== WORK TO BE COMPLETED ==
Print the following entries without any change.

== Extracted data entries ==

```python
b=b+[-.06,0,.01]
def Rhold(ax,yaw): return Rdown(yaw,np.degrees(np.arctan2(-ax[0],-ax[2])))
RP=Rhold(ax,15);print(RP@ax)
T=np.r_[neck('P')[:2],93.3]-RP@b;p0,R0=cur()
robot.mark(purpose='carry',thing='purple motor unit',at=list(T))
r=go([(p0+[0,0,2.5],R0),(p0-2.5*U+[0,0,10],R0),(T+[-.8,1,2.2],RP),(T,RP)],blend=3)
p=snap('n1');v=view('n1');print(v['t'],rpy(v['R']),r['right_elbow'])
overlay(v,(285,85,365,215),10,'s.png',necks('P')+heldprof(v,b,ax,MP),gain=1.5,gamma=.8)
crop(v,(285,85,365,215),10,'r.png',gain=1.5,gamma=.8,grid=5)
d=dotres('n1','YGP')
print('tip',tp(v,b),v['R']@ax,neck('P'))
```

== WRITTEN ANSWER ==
```python
b=b+[-.06,0,.01]
def Rhold(ax,yaw): return Rdown(yaw,np.degrees(np.arctan2(-ax[0],-ax[2])))
RP=Rhold(ax,15);print(RP@ax)
T=np.r_[neck('P')[:2],93.3]-RP@b;p0,R0=cur()
robot.mark(purpose='carry',thing='purple motor unit',at=list(T))
r=go([(p0+[0,0,2.5],R0),(p0-2.5*U+[0,0,10],R0),(T+[-.8,1,2.2],RP),(T,RP)],blend=3)
p=snap('n1');v=view('n1');print(v['t'],rpy(v['R']),r['right_elbow'])
overlay(v,(285,85,365,215),10,'s.png',necks('P')+heldprof(v,b,ax,MP),gain=1.5,gamma=.8)
crop(v,(285,85,365,215),10,'r.png',gain=1.5,gamma=.8,grid=5)
d=dotres('n1','YGP')
print('tip',tp(v,b),v['R']@ax,neck('P'))
```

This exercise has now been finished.